When the city cancelled a planned bicycle rally in October, officially because of the pandemic, Yasser appealed to President Miguel Diaz-Canel for help. He would never have dared before.
"Dear @DiazCanelB, I am writing to you with the hope of saving the most beautiful event for our city in this difficult year 2020," he tweeted.
President Diaz-Canel, who has been in power since 2018, has made the computerisation of society a priority for his government, including opening a Twitter account.
The flip side of the coin is that some Cubans no longer hesitate to call him names or even insult him, often hidden under the anonymity of a pseudonym.
"I have no problem writing to the president: if he wants to reply, great, otherwise I'll leave it at that," Yasser said.
But a few days later, he was interrogated by State Security, the political police. "The police summoned me and I think it had something to do with the fact that I wrote to Diaz-Canel". Their message? "Warning me to stop doing that."

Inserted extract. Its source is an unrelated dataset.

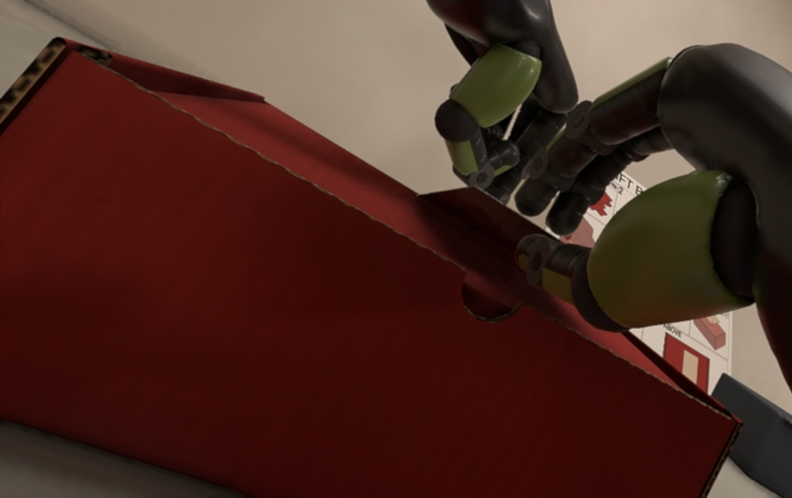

For freelance journalist Camila Acosta, 27, the Internet has made her job easier and her medium, the opposition site Cubanet, more visible.
Before, she used to connect via wifi in the parks, but it was "very precarious". "The real explosion was Internet on the phone," says Camila, who suddenly saw most of her contacts permanently connected.
But when she posted an image on Facebook making fun of the father of the Cuban revolution Fidel Castro, the video of a long queue at the entrance to the park was "very precarious".e of a supermarket and a photo of her being summoned by the police after a demonstration, she was fined 3,000 pesos ($125).
Decree 370, which prohibits the publication on the Internet of any "information contrary to the social interest, morals, good morals and the integrity of persons".
Defending the revolution
"Social networks and the Internet have become a permanent forum for ideological confrontation, where our arguments must also prevail in the face of enemy campaigns," the ruling Communist Party said recently.
The Internet must be used to defend "the truth about Cuba" and the revolution, the deputy communications minister, Ernesto Rodriguez Hernandez, told AFP in 2019.
Camila refused to pay the fine, exposing herself to a possible six-month prison sentence, as did around 10 of the 30 people who have been fined since January 2020.
Since then, on the Internet, "I haven't slowed down, quite the contrary," she says, confident that she often goes out into the street with "the reflex of having the phone ready to film live" her possible arrest.
"It's a bit of protection for us," she said, recalling that she did this during her last detention at the end of July, allowing her relatives to be warned and to mobilize for her release.
"For me, the Internet is the worst thing that could happen to this government", which "has not calculated what could happen", she wants to believe: "The Internet has become this space for participation that we Cuban citizens have not had for 60 years".
In recent weeks, many residents have denounced strange cuts in their ability to connect to Facebook, Twitter or WhatsApp.
In October, Telegram had become inaccessible. The NGO Access Now, along with around 20 other organisations including Reporters Without Borders, denounced a possible intentional blockage.
"The Internet makes it possible to exercise rights, including freedom of expression, and Cuba has a long history of repression of this freedom," said Veronica Arroyo, who is in charge of public policy in Latin America for this New York-based NGO.
"The government knows that the Internet is a necessary tool for (the country's) development, which is their goal, but there are things they can't control, so they put controls on it."